La decisión del Gobierno de modificar las metas de inflación para los próximos tres años no altera en nada las inconsistencias del modelo económico. Tampoco el corrimiento del tipo de cambio que trae aparejada esa determinación. El resultado de la baja marginal de la tasa de interés que el Poder Ejecutivo le impuso al presidente del Banco Central, Federico Sturzenegger, llevará el dólar un poco más arriba, generará mayor inflación, impactará en un menor crecimiento económico si las paritarias no compensan la aceleración de precios y eventualmente obligará al Ministerio de Finanzas a elevar la emisión de deuda si la bicicleta financiera que acerca dólares para tapar una parte del agujero externo aminora su marcha en los próximos meses.

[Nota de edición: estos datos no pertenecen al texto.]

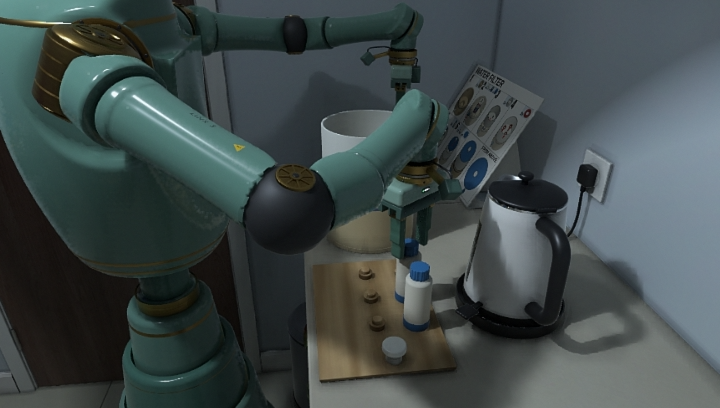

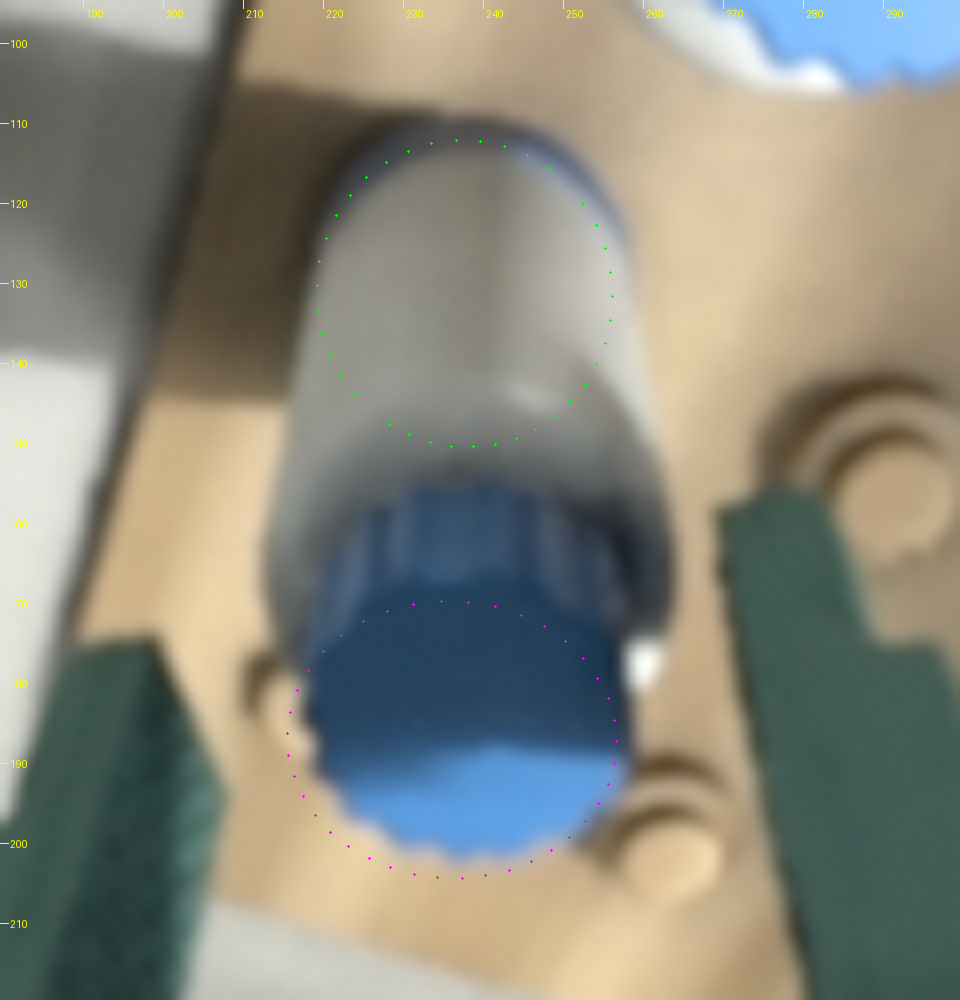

También puede desalentar la demanda de créditos que ajustan por UVA (IPC), ante el reconocimiento público del fracaso de la estrategia antiinflacionaria. En dos años de gestión, Mauricio Macri consiguió en 2016 la inflación más alta en 25 años, con 41 por ciento en el área metropolitana, y terminará 2017 en un nivel igual o mayor al de 2015. ¿Cuál sería la ganancia para el Gobierno de dejar un poco de lado el fanatismo de Sturzenegger con las metas de inflación? La expectativa del equipo económico es liberar tensiones frente al reclamo de sectores exportadores –principalmente agropecuarios– por el atraso cambiario, mientras avanza con el ajuste del gasto público para intentar achicar el déficit fiscal (primario) como le exige el mercado y su principal vocero, el FMI. También aspira a que una reducción de las tasas dinamice la inversión privada y el financiamiento al consumo, aunque sea en el margen. En definitiva, administrar los tiempos de una crisis económica que si llegara a estallar antes de las elecciones de 2019 dañaría las posibilidades de continuidad del proyecto neoliberal en marcha.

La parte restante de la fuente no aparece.